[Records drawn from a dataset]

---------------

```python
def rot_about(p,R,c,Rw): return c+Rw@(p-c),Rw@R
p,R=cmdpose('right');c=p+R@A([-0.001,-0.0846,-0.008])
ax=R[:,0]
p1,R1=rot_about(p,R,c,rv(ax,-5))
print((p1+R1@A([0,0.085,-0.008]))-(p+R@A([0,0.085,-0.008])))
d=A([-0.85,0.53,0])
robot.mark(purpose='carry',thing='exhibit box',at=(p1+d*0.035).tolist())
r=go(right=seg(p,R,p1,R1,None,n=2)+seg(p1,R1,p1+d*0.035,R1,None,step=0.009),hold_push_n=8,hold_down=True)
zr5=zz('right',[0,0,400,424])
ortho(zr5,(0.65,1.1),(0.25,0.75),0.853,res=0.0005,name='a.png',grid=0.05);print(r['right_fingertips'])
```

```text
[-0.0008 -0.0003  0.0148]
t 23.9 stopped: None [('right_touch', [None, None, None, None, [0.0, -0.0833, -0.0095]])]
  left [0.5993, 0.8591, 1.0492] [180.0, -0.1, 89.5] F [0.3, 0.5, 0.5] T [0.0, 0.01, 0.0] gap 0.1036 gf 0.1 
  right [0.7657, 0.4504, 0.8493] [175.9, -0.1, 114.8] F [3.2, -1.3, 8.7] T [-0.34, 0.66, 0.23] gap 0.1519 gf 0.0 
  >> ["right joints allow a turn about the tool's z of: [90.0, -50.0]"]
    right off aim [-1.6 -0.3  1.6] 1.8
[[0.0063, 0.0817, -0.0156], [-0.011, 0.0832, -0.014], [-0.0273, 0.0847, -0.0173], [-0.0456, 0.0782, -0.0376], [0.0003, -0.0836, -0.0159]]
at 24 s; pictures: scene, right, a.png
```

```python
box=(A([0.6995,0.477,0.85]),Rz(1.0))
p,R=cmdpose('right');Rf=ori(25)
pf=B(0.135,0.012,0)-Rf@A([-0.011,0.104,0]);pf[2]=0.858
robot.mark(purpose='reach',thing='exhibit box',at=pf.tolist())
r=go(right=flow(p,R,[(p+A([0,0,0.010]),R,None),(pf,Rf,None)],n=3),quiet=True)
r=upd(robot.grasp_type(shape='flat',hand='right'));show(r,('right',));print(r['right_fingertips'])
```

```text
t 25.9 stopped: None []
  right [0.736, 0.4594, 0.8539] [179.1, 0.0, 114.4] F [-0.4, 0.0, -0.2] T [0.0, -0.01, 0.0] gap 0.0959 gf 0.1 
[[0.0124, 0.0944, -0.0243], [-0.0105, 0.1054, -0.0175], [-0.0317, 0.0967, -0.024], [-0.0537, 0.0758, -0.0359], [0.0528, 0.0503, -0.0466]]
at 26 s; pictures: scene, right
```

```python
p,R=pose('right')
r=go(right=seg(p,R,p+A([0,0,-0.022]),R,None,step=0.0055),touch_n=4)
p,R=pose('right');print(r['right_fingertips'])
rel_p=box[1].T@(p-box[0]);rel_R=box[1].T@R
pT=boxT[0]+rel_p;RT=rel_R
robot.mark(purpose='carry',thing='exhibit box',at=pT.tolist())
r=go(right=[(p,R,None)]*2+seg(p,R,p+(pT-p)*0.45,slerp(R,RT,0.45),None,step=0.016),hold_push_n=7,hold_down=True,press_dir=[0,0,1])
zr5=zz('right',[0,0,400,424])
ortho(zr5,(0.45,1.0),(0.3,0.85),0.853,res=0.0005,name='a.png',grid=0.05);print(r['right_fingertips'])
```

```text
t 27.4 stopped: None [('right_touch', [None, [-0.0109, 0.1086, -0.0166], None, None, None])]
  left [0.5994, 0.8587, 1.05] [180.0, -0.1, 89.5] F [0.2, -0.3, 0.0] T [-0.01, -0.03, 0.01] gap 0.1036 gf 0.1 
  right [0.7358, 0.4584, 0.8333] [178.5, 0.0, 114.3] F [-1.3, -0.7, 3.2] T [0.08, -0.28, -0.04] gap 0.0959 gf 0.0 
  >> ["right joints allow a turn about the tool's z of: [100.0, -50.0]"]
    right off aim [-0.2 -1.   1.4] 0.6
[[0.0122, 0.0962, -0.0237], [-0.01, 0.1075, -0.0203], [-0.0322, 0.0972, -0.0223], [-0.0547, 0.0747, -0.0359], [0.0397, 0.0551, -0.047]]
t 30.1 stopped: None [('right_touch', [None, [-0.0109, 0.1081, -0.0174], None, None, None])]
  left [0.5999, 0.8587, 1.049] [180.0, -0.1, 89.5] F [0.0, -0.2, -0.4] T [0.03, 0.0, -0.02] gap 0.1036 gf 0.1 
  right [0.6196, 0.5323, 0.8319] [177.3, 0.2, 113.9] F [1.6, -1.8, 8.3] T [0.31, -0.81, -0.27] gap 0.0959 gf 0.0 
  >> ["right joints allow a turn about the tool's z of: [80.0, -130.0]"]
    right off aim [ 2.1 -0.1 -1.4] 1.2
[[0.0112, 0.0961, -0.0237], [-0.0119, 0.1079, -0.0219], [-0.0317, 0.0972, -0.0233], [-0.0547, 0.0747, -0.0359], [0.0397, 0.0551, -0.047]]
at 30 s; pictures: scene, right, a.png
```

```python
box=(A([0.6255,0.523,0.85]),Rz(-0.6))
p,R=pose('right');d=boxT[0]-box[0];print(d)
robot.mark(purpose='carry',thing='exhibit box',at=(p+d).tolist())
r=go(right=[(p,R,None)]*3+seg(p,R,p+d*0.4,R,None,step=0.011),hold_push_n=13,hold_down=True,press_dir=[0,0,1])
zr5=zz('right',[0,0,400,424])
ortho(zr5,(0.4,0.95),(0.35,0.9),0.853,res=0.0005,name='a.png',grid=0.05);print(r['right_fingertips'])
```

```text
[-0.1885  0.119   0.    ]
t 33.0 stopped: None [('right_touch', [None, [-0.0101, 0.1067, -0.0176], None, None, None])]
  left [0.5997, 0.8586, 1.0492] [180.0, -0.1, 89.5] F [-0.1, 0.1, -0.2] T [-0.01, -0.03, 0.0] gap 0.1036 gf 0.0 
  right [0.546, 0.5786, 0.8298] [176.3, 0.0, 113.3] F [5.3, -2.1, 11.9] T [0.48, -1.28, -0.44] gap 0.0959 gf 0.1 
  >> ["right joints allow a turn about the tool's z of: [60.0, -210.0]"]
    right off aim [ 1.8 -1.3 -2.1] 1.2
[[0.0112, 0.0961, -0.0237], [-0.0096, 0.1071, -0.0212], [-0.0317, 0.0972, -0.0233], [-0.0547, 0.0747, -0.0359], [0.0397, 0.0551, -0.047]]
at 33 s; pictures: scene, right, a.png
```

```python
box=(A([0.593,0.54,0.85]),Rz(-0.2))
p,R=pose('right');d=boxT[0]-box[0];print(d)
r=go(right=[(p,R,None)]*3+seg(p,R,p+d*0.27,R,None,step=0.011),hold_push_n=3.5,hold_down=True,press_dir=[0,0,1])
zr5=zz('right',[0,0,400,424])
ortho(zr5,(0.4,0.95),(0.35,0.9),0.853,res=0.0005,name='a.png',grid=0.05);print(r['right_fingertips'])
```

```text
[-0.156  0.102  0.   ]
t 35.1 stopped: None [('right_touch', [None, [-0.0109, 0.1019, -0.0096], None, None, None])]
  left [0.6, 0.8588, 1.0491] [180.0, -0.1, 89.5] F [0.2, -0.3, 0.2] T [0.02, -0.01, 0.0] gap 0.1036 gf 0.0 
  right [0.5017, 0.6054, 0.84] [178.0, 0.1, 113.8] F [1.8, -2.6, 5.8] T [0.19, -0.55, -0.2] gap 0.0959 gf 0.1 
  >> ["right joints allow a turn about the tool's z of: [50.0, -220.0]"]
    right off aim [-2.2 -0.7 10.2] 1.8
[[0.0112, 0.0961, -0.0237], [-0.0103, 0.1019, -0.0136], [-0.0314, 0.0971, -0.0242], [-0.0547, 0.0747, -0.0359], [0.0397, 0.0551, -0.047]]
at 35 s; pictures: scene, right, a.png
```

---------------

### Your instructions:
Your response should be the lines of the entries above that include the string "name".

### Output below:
ortho(zr5,(0.65,1.1),(0.25,0.75),0.853,res=0.0005,name='a.png',grid=0.05);print(r['right_fingertips'])
ortho(zr5,(0.45,1.0),(0.3,0.85),0.853,res=0.0005,name='a.png',grid=0.05);print(r['right_fingertips'])
ortho(zr5,(0.4,0.95),(0.35,0.9),0.853,res=0.0005,name='a.png',grid=0.05);print(r['right_fingertips'])
ortho(zr5,(0.4,0.95),(0.35,0.9),0.853,res=0.0005,name='a.png',grid=0.05);print(r['right_fingertips'])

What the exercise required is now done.